Yuri Cortez/Agence France-Presse — Getty Images

“There’s a political situation that’s together with the grave socioeconomic situation has provoked the exodus of millions of Venezuelans,” Jordi Cañas, the representative of the European Parliament with the observer mission, said on Tuesday at a news conference in the capital, Caracas.

The mission, however, highlighted several democratic improvements in Sunday’s elections, going as far as to call the country’s electronic vote processing system “reliable.”

The United States, which does not recognize Mr. Maduro’s government, called the election deeply flawed, but commended the opposition candidates who decided to participate to keep the few democratic offices they still held.

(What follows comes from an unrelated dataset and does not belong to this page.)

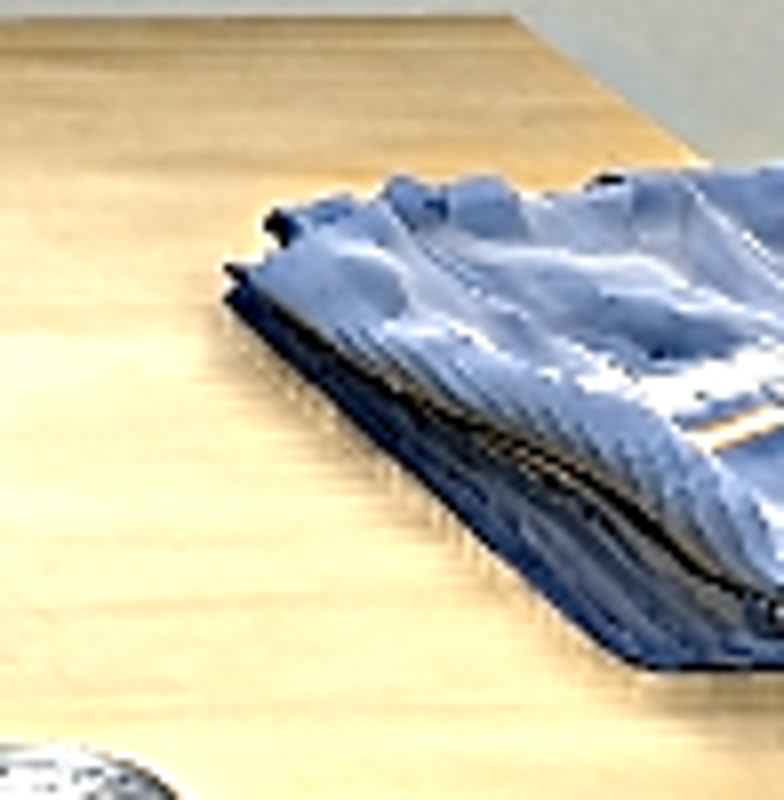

At polling places in Caracas on Sunday, many voters expressed little confidence in the fairness of the election, but said they had decided to show up anyway, in some cases because they viewed their vote as their last tool in a fight for change.

“I know the whole process is controlled,” said Blas Roa, 55, a carpenter in Caracas, who voted for the first time since 2015. “But if I don’t vote, I’m not doing anything.”

Most Venezuelans didn’t bother.

Only 42 percent of voters cast ballots, the lowest turnout in any election in which the opposition had participated in the last two decades. After 20 years of Socialist rule, few in the country still nurture hopes of radical change, focusing instead on taking advantage of the new economic freedoms to improve their precarious livelihoods.

That government-induced apathy ended up being Mr. Maduro’s biggest weapon in the elections, said the opposition leader Freddy Superlano, who ran for governor in the ranching state of Barinas, once a major Socialist Party bastion and home of the party’s founder, Hugo Chávez.

That contest remained too close to call Tuesday afternoon.

The outcome would have been different, Mr. Superlano said, if opposition factions had put aside their misgivings and mounted a concerted campaign.

“We’re fighting not against the candidate, but against all the power of the state,” he said by telephone from Barinas.

Isayen Herrera reported from Caracas, and Anatoly Kurmanaev from Mexico City. Julie Turkewitz contributed reporting from Caracas.